Mr. Chairman, I appreciate your introduction of S. 1858 and the cosponsorship of Senators Young, Cannon, Inouye, Burdick, Morgan, Armstrong, Javits, Bumpers, Wallop, Melcher, Ford, Hollings, Heflin, Thurmond, Pell, Percy, Durenberger, Jackson, Bentsen, Simpson, Stewart, Boren, Pressler, Leahy, Garn, DeConcini, Laxalt, Mathias, Cochran, Matsunaga, Gravel, Biden, and Baucus, and I have appreciated this opportunity to testify in support of S. 1858.

Before I close, Mr. Chairman, I would like to make a short addendum. Mr. Farley of the Justice Department said in testimony earlier that S. 1858 would make National Guardsmen serving in training duty Federal employees. I do not believe that is so at all. I see nothing in the law that makes National Guardsmen serving under title 32 Federal employees. The Constitution has already determined that they are not.
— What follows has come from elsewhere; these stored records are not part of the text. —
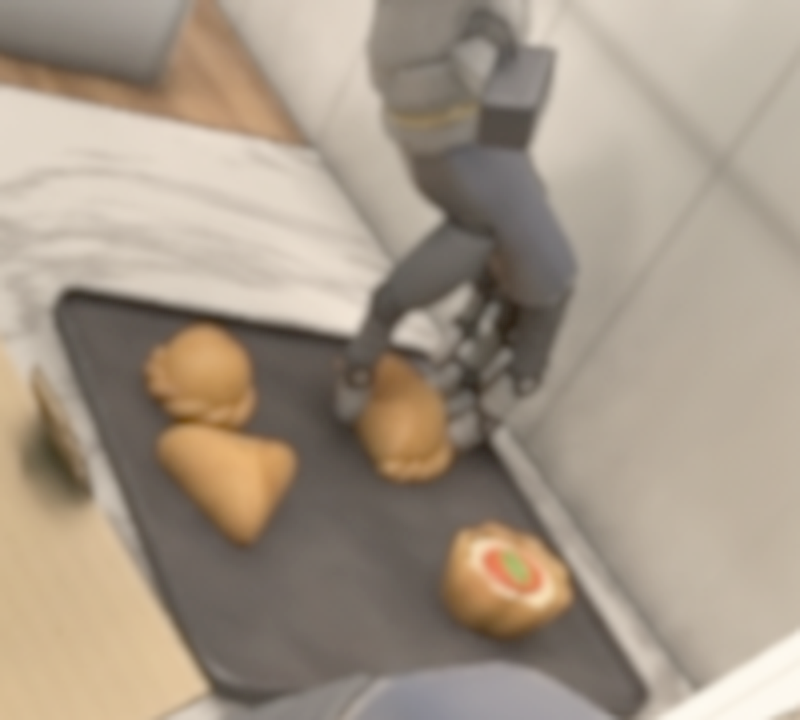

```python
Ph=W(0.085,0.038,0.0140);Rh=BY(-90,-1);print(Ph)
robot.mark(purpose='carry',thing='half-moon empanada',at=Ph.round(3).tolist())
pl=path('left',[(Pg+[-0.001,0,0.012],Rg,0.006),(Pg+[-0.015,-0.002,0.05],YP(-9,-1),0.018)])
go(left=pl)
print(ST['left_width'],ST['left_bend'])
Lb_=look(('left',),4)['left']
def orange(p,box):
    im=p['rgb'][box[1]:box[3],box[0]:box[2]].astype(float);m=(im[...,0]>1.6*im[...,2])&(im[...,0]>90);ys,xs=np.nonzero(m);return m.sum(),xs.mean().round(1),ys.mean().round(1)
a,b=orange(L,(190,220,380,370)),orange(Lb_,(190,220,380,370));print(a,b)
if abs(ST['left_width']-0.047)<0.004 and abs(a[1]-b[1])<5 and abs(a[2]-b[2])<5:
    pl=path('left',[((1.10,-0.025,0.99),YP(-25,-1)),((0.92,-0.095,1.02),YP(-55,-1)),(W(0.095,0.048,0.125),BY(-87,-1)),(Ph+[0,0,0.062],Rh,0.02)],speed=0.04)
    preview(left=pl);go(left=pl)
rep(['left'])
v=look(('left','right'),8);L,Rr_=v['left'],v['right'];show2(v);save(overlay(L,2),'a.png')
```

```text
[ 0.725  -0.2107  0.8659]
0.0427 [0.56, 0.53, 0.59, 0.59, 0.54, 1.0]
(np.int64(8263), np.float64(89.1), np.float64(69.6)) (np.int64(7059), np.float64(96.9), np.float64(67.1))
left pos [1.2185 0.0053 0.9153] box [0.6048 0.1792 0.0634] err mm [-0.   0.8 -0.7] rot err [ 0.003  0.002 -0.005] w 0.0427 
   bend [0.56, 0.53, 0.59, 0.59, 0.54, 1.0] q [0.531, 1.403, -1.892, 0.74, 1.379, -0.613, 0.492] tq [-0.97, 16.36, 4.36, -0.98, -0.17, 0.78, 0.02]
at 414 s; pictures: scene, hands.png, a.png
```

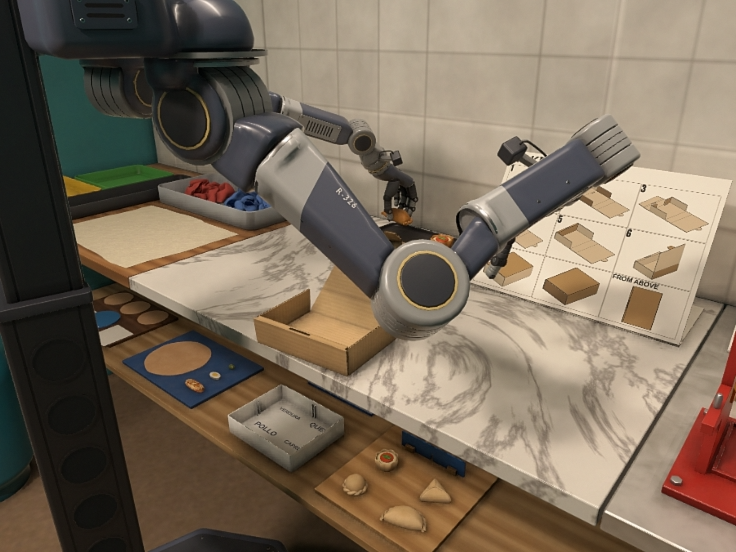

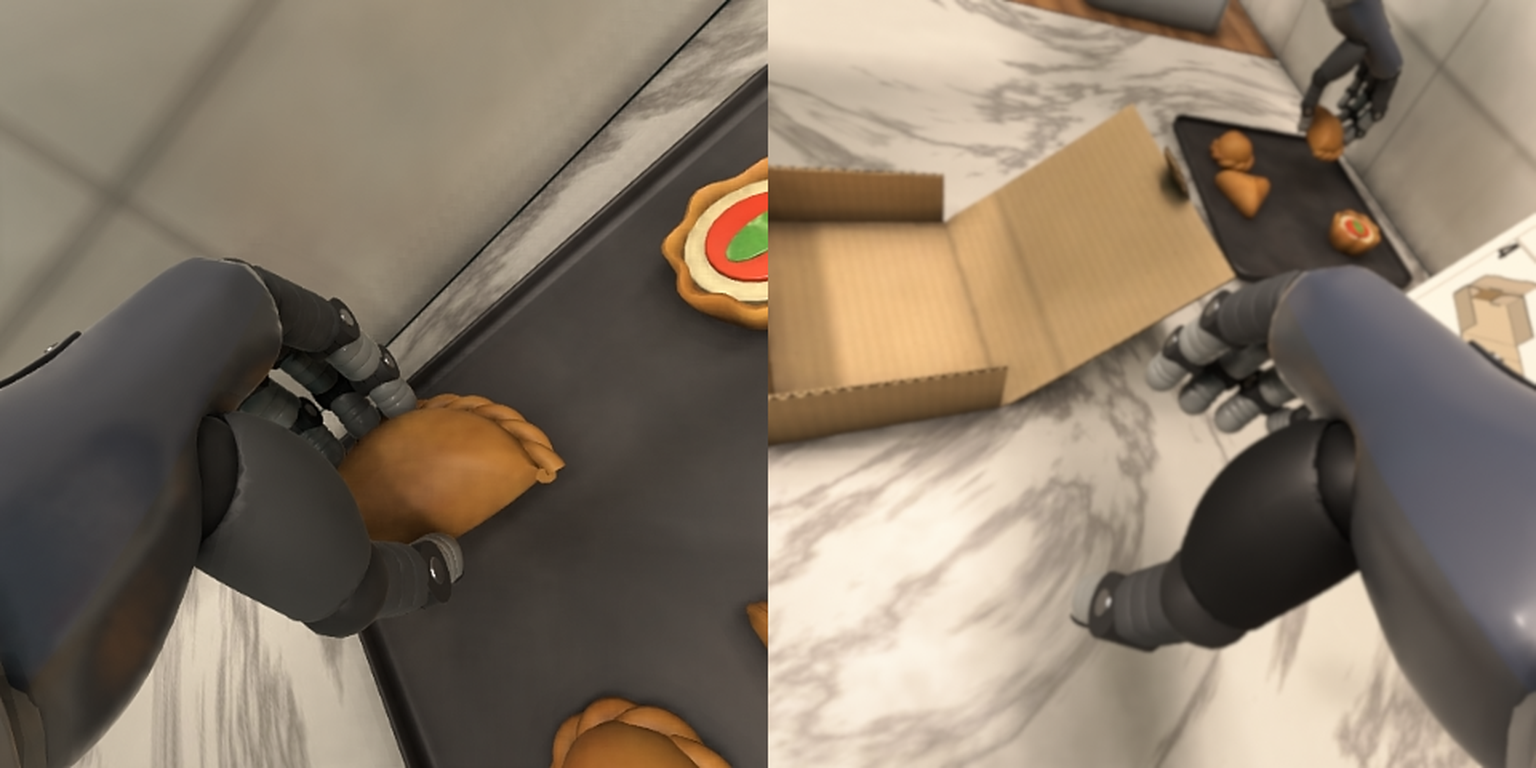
All S. 1858 does is to include National Guardsmen performing training duty under title 32 in the definition of Federal employees for the purposes of the Federal Tort Claims Act.

I submit, Mr. Chairman, and Senator Thurmond, that there is adequate precedent for that. The Swine Flu Act provided the coverage of the Federal Tort Claims Act to pharmaceutical houses who most certainly enjoyed no servant relationship with the Federal Government.

Second, sections 3686 and 8686 of title 10 provide benefits to National Guardsmen as if they were on active duty under title 10. That is simply all we ask under S. 1858.

The precedents are there; the Justice Department has destroyed their own position of insisting on master-servant relationship when they supported the Swine Flu Act which extended Federal Tort Claims Act coverage as the sole remedy, the exclusive remedy for suits arising from or claims arising from the swine flu program.

They did that not because there was a master-servant relationship. The Congress didn't do it because there was a master-servant relationship. They did it because it was for the good of the U.S. Government. I submit, Mr. Chairman and Senator Thurmond, the training of the National Guard for their combat duty is for the good of the American people.

Mr. Chairman and Senator Thurmond, I will be pleased to attempt to answer your questions.

Senator BAYH. General, I have seldom seen a witness who can lay it right out there as succinctly as you have.

General GREENLIEF. Thank you.

Senator BAYH. Therefore, I don't think I have any questions at this point. You just brought out what it is all about, brought out the history of where we are and how we got where we are.

I appreciate your testimony more than I can say.

General GREENLIEF. Thank you, sir.

Senator BAYH. Thank you. Senator Thurmond?

Senator THURMOND. General, we are certainly glad to have you here. There is no one connected with Defense that I hold a higher esteem and regard for than you.

General GREENLIEF. Thank you, sir. I would return the compliment, by the way.

Senator THURMOND. How is that?

General GREENLIEF. I would return the compliment to you, sir,

by the way.

Senator THURMOND. Thank you, sir.

Have you had a chance to study this particular bill?

General GREENLIEF. Yes, sir.

Senator THURMOND. To see that it does just what Mr. Hise, the attorney, testified to a few moments ago?